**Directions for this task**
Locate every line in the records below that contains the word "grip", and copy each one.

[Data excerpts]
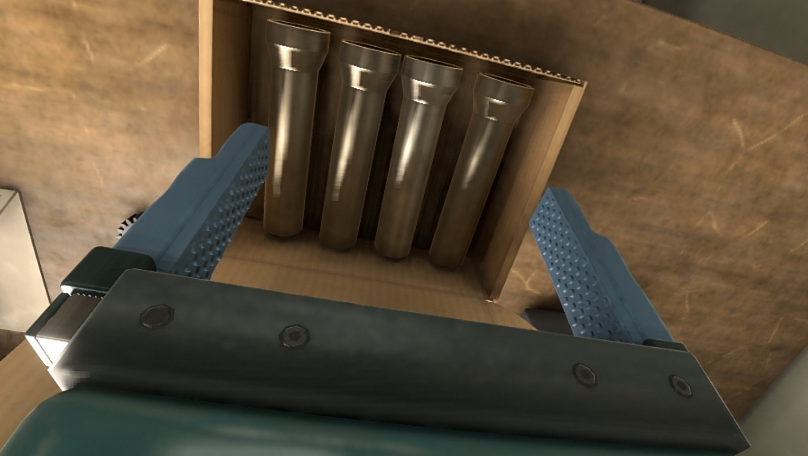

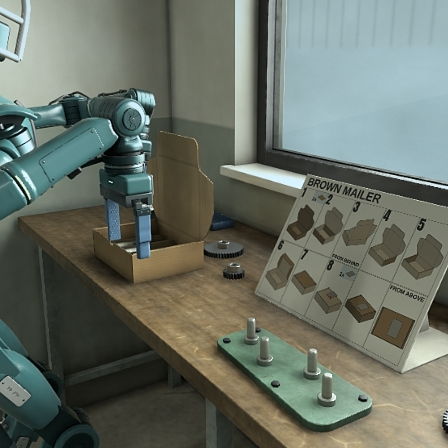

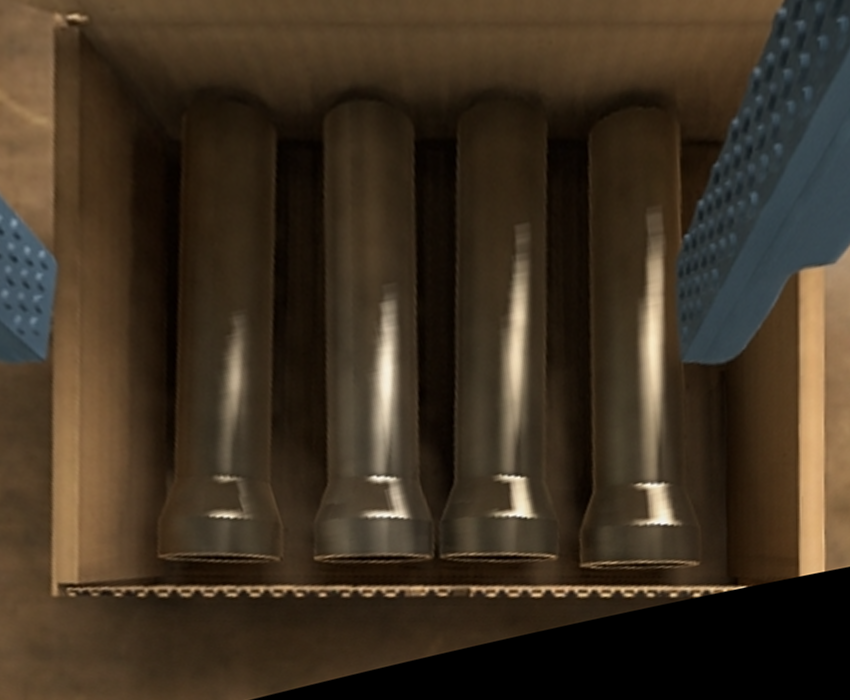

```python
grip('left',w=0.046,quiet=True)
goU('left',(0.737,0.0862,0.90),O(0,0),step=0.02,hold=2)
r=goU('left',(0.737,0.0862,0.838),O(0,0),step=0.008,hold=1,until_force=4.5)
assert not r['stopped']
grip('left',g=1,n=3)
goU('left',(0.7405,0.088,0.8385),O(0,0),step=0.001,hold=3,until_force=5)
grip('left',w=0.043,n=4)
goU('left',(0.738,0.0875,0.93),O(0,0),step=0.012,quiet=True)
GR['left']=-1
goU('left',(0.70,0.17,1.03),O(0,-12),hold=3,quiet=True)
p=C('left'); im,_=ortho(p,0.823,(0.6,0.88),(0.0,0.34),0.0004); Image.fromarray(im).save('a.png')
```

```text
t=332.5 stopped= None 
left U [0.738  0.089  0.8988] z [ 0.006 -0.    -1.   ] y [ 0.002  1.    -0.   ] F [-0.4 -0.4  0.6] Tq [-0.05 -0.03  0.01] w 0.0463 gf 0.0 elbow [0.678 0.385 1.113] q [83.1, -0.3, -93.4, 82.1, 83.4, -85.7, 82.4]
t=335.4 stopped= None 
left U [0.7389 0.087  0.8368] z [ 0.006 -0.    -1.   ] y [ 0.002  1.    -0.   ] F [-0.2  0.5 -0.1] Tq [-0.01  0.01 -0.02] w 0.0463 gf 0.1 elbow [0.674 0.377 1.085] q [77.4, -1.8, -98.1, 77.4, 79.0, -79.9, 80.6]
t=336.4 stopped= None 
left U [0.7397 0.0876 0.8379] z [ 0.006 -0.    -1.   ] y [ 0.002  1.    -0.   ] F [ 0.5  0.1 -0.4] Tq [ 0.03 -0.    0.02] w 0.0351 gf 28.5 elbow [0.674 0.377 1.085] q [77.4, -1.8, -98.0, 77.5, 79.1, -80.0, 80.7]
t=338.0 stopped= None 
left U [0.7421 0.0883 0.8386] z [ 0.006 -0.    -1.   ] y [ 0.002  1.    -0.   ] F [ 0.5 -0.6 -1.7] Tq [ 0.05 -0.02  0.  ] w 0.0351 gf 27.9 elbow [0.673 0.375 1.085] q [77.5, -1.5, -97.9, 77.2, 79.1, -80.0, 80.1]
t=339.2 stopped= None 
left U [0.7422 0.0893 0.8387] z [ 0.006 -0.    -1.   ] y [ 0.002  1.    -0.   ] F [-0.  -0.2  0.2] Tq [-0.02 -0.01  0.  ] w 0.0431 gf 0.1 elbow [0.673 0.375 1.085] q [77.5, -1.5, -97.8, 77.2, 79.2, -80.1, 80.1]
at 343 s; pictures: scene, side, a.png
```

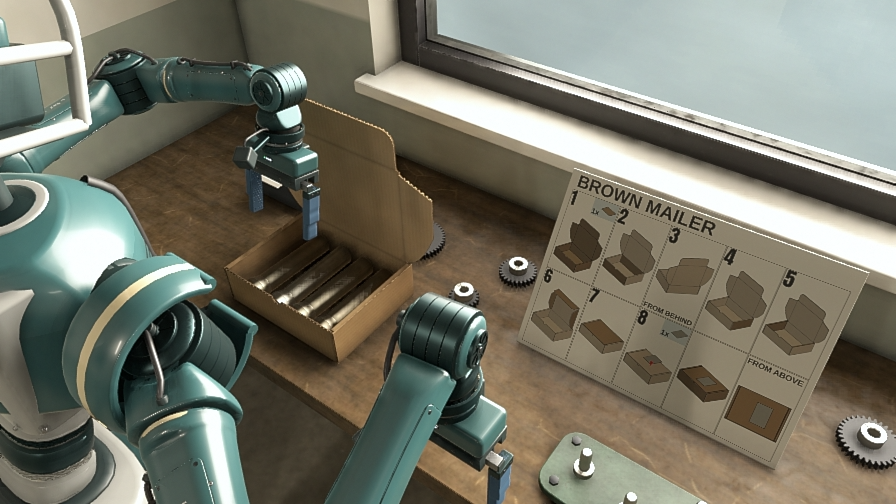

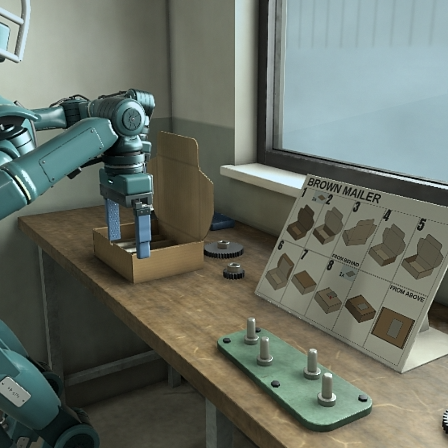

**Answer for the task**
grip('left',w=0.046,quiet=True)
grip('left',g=1,n=3)
grip('left',w=0.043,n=4)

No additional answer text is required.